Co-written with Brett, this on Nancy and democracy - bearing in mind that it departs from Nancy but, hopefully, presents some of his deliberations on democracy as he's written them.
And I can send the Hamacher essay around to anyone interested who can't access it via MUSE.
Posted by: s0metim3s | Jul 26, 2006 12:33:00 PM
Feel free to send me a copy of the essay, I'd love to read it and won't have time to inquire as to the current password until I'm back.
And no, I would never envision anything like a proportion, wherein demos and ethico operate together while kratos and political operate separately. For me the two are intricately related/connected in many ways, though I'm not sure this relationship really gets to what I'm trying to suggest, which I have likely not made clear. I'm not suggesting we maintain a defense of democracy merely because it ain't fascism; I'm suggesting that democracy is the best system of government for preserving the ethical against the encroachment of the political while still maintaining the relationship between the two. Hence the maintenance of the hyphen I keep stressing, a relationship where ethico precedes political, the two remain relational and structured accordingly, but the two do not reduce to each other, nor do they permute into some amalgam of the two that reduces their conceptual differences.

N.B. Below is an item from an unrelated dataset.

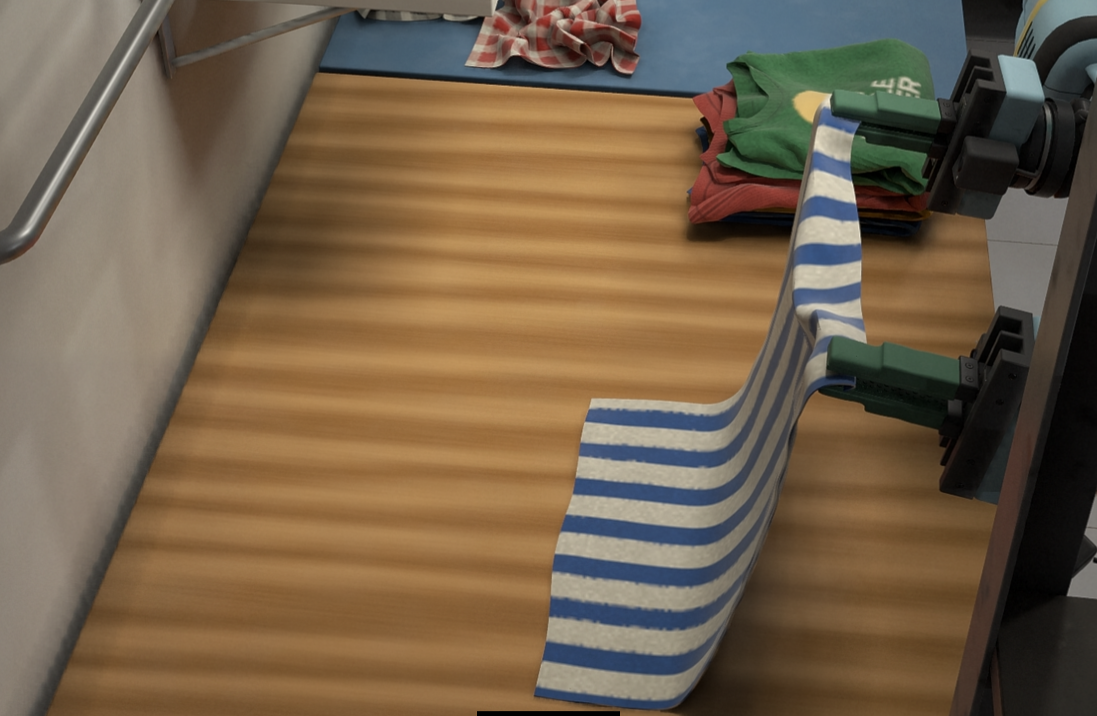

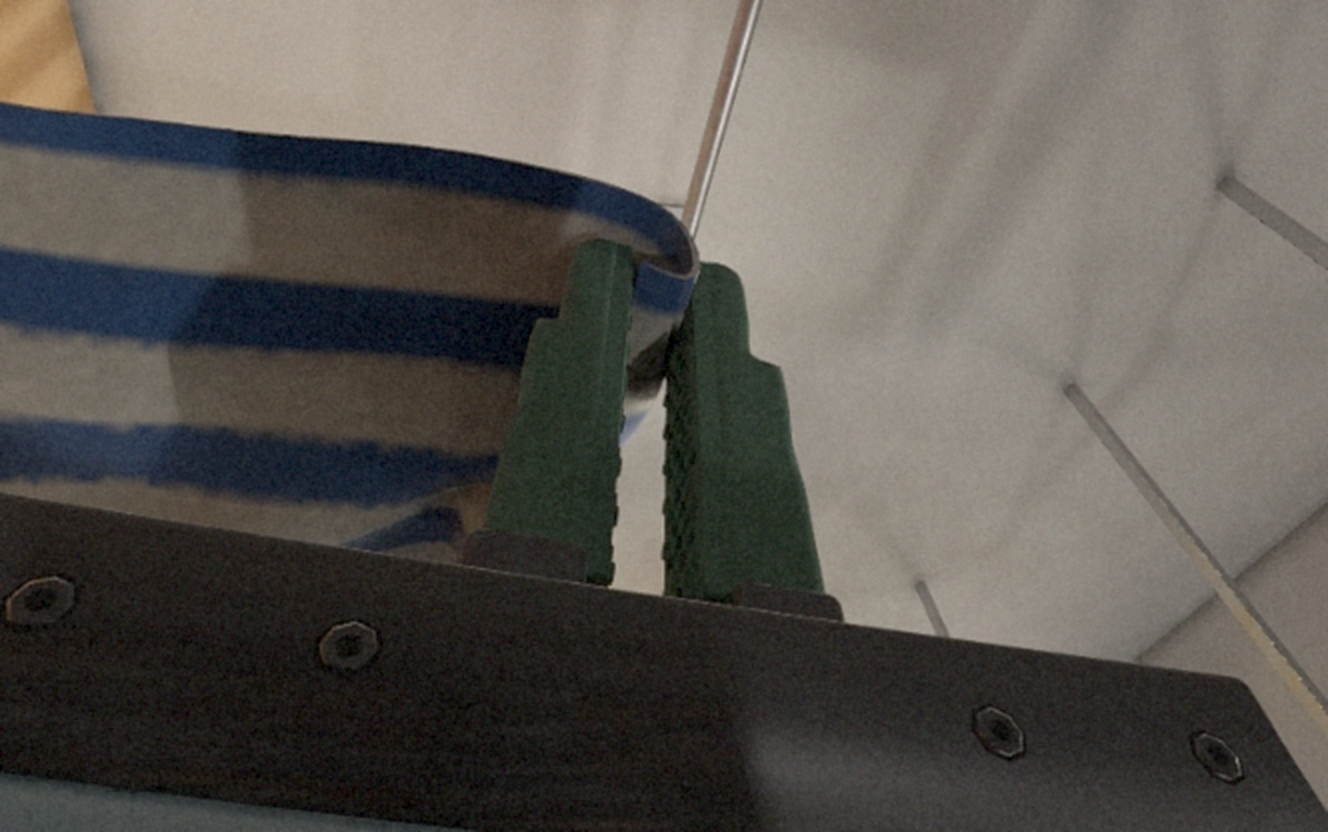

And Daniel, I do sincerely appreciate your patience. But I actually do believe I understand you; I just don't agree. The theoretical assumptions you're willing to make, of a Deleuzian bent in this particular comment/case, are not assumptions I find compelling.
Posted by: Kenneth Rufo | Jul 26, 2006 3:16:11 PM
"I actually do believe I understand you; I just don't agree."
Fair enough, but I am not sure I understand you, and I want to be very clear on what exactly our disagreement consists of, you and God willing.
Does my last post succeed in capturing the essence of this, or not?
Posted by: daniel | Jul 26, 2006 8:12:24 PM
I tossed the Hamacher piece up here, likely with some formatting problems, no footnotes - and perhaps difficult to read (but a cutnpaste onto word or txt should get over that).
And, I too am unsure of where this supposed ethical dimension enters into it in your take, if not on the side of the demos, conceived as an a-political (or pre-political) aspect. Arguments for better, adequate or more authentic representation are, I think, premised on this. As are arguments which want to revive something like popular control against the excesses of the state.
Anyway, all things to ponder in due course.